Out of the 4,990 completed tests for HIV, 308 patients were repeatedly reactive on screening. Two hundred and forty-eight patients were reactive with supplemental testing and two patients had antibody-negative/RNA positive acute HIV infections—bringing the total to 250 HIV-positive ER visitors (5%). The researchers found that only 12 of the 250 individuals who tested positive were undiagnosed (seven males, five females). Seven of the undiagnosed patients were ages 40 to 59. The researchers found anti-HCV antibody in 372 of 4,989 participants (7.5%) with completed results. The confirmatory test showed HCV RNA positive in 196 individuals—38 of which (19.2%) of which were undiagnosed.

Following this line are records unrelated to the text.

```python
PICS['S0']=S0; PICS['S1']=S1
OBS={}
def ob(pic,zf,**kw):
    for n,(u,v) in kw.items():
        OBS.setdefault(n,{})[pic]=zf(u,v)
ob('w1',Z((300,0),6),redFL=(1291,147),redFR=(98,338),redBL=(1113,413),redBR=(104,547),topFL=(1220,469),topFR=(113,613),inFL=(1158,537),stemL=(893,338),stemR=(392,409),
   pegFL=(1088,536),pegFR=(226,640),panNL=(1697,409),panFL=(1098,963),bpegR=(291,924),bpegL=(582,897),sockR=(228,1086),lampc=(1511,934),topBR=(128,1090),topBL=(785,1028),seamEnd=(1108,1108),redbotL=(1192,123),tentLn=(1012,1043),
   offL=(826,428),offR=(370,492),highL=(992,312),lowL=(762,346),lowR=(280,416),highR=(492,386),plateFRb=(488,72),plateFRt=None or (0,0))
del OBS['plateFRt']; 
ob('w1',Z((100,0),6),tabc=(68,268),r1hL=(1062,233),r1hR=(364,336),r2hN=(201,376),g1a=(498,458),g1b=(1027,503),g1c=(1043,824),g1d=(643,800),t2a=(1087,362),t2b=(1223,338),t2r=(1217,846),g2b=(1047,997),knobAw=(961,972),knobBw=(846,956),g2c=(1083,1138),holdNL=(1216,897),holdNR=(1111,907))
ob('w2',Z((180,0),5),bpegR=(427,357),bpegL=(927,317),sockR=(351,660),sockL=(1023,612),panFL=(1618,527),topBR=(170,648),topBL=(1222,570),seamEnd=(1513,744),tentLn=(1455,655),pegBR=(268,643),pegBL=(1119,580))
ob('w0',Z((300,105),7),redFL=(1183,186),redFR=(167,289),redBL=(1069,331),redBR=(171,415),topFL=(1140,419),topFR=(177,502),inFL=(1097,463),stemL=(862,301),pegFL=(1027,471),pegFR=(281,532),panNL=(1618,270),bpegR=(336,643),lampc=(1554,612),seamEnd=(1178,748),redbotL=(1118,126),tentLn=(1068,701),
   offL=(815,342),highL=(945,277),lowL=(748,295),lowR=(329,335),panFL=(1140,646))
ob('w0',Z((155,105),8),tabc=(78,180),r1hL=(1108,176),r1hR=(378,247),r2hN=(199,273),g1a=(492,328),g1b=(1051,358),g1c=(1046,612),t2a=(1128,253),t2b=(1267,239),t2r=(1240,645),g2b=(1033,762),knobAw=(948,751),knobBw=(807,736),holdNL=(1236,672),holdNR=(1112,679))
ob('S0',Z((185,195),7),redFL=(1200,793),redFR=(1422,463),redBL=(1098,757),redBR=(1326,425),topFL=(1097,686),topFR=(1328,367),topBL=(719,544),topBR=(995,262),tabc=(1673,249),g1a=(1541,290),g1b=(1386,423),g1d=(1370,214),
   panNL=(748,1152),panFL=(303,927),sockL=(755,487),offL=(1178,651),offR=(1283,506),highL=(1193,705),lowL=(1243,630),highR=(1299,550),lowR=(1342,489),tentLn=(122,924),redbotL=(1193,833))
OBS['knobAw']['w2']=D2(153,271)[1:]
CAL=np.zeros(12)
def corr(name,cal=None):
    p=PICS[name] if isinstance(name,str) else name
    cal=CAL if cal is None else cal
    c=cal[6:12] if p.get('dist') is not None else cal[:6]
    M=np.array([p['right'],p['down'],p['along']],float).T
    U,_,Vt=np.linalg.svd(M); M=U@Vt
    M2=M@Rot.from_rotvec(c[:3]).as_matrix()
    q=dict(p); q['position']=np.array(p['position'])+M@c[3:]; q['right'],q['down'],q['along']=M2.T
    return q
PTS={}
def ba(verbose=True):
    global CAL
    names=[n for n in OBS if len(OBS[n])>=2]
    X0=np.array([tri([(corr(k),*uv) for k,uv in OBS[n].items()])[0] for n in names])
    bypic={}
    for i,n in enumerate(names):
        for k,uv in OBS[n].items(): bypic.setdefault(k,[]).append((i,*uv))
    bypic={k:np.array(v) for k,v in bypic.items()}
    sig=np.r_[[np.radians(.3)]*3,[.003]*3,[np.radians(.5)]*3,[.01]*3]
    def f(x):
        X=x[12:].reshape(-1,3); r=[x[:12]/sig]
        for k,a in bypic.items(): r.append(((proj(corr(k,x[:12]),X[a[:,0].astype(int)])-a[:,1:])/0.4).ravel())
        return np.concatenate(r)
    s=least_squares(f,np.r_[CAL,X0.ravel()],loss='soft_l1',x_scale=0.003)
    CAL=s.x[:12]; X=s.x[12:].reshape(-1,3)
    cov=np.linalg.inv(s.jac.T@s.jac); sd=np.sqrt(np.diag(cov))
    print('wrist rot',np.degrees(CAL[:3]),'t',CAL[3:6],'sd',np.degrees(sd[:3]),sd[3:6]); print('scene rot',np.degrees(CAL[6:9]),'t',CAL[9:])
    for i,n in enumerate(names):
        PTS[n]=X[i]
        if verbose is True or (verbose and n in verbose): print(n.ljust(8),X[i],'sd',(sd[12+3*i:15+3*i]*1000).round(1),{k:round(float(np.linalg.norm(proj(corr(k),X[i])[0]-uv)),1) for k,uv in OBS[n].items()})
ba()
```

The researchers also found a substantial number of coinfections in the cohort of patients. Of HIV-positive individuals, 32% had anti-HCV antibody; 21% of those who were anti-HCV positive had HIV. In addition, 16% of those with HIV were HCV RNA positive; 19% of HCV RNA positive also had HIV.

According to the researchers, the prevalence of HIV and the number of undiagnosed cases were actually the lowest in the history of serosurveys conducted in NYC ERs. The prevalence of HCV and the number of undiagnosed cases, however, were higher in this serosurvey than what officials estimated city-wide. Those individuals from the baby boomer generation (those born between 1945 and 1965) had the highest HCV prevalence in the study. According to the Centers for Disease Control and Prevention (CDC), “national prevalence data show that people born during these years are five times more likely than other adults to be infected.” The researchers found that individuals aged 40 to 59 years and 70 to 89 years also had high rates of HCV.

Although this study shows the number of undiagnosed patients on a localized scale, the CDC estimates that on a larger scale, 13% of individuals infected with HIV and 50% of individuals infected with HCV are not aware of their positive status.